How do you continue the journey when it comes to diversity, equity, inclusion and belonging? A recent SIA webinar  included a deep, rapid-fire discussion of the barriers, framework and components to create and keep your DE&I program moving forward.
Topics discussed in the webinar event included a couple areas of diversity often overlooked in DE&I initiatives and steps companies can take to address them.
Neurodivergent candidates. Neurodivergence and neurodiversity are terms used to describe people who process information and behave in a way that differ from actual or perceived norms. Although many neurodivergent individuals may have exceptional talents and other stand-out attributes, they often remain overlooked and misunderstood along with being stereotyped, particularly when it comes to employment. This has led to high rates of unemployment or underemployment throughout this community. Examples of neurodiversity includes autism, dyslexia, ADHD and other neurological conditions.
Barriers to DE&I
What barriers keep well-intentioned companies from moving forward at the pace they would like?
- Lack of corporate mandates/strategy
- Lack of data
- Change management
- Limited ecosystem of partners
- Confusion on where to start
Candidates with disabilities. Individuals with disabilities have historically been overlooked and misrepresented in society, leading to isolation in some cases. The Americans with Disabilities Act of 1990, which prohibits discrimination against qualified individuals with disabilities in employment as well as other contexts, has advanced understanding of the nature of various disabilities and raised awareness to the fact that people with disabilities can achieve significant personal and professional goals, but more still needs to be done. For the purposes of the ADA, a disability is a physical or mental impairment that substantially limits one or more major life activities, a person who has a history or record of such an impairment, or a person who is perceived by others as having such an impairment. Examples of disabilities include visual impairment, hearing impairment, mobility/physical disability and hidden disabilities.
To ensure your program is including candidates from these communities, take some steps to actively screen them in, such as:
- Provide qualifiable requirements in your job descriptions
- Be understanding of reasons for employment gaps
- Appreciate and look for translatable skills
- Give weight to other skills that can be beneficial
Be aware of your company’s narrow or fixed versus flexible requirements and capitalize on the more flexible. Always be aware that any particular résumé may be nontraditional and remain open to possibilities; if you can, be creative when it comes to inclusion.

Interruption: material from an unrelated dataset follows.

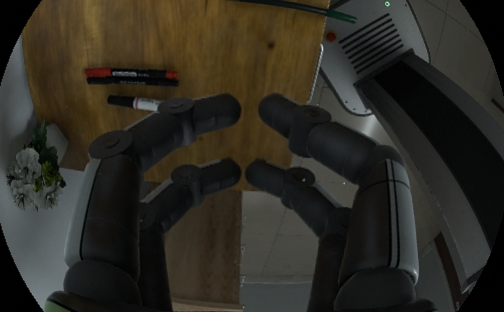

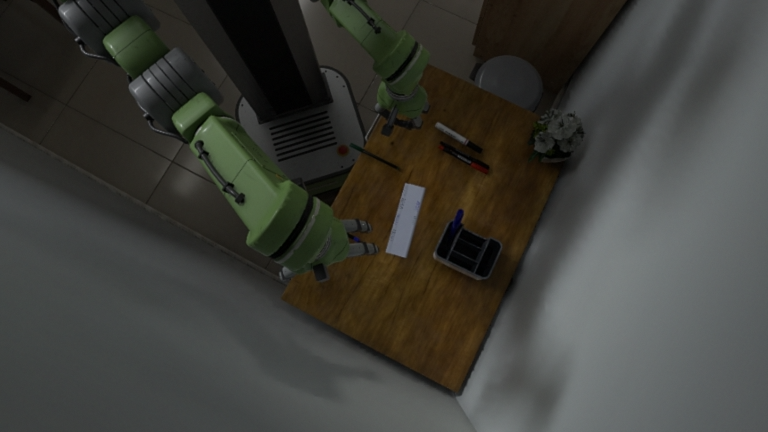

Drive success and make accommodations. The interview process can also be a barrier to some candidates. To ensure a fair experience, you can take some steps to even the playing field. For starters, arrange parking, pathways and access points in advance and be extra thoughtful about the first impressions and experiences a candidate may have. Also, build more time into the overall interview process. Finally, plan for accommodations in advance, such as translators or therapy animals.
Large panel interviews, which can be intimidating for anyone, were discussed during the webinar  as problematic for certain candidates. Consider reasonable accommodations for those with less interview experience and different levels of sensory perception, and slow down the process to appreciate the abilities that can drive great talent outcomes for your company.
You may also consider visual or audible alarms and review your website and electronic systems to ensure they meet accessibility guidelines.
The Bottom Line
According to a study released  by Accenture, organizations with advanced DE&I practices gain increased innovation, improved shareholder value, improved productivity and broader access to talent. In fact, sales at these companies grew almost 2.9 times faster than other companies over the past three years, while EBITDA grew 4.1 times faster.
Enterprise buyer organizations in the webinar audience, as well as the panelists, noted training and awareness as a critical component to success.
“There has to be a training to be conscious to hire people who do not look like you,” one attendee commented. “It also takes a commitment from the hiring manager, i.e., invest more time to train and take more ‘risk’ when hiring a neurodiverse candidate.”
Another advised, “Make sure the door is open, give these candidates a chance to succeed. Work with your hiring managers to understand translatable skills and align to reasonable accommodations.”
Moving the Needle Forward
Use understanding, empathy and support to create action. Consider a strategy to integrate and accommodate your DE&I solutions within existing processes. Make a conscious effort to remove barriers, screen in and provide reasonable accommodations. This will drive an increase in engagement and retention and expand your culture of inclusion and belonging that will help you develop a more diverse workforce. Your company can help address untapped talent and unmet need in your local communities and ultimately implement a cost-effective, scalable and sustainable talent acquisition strategy. Gain the strengths of a diverse, equitable and inclusive workforce and create an atmosphere where everyone feels like they belong.
This creates a culture where people bring their authentic selves to work and the results are visible to all.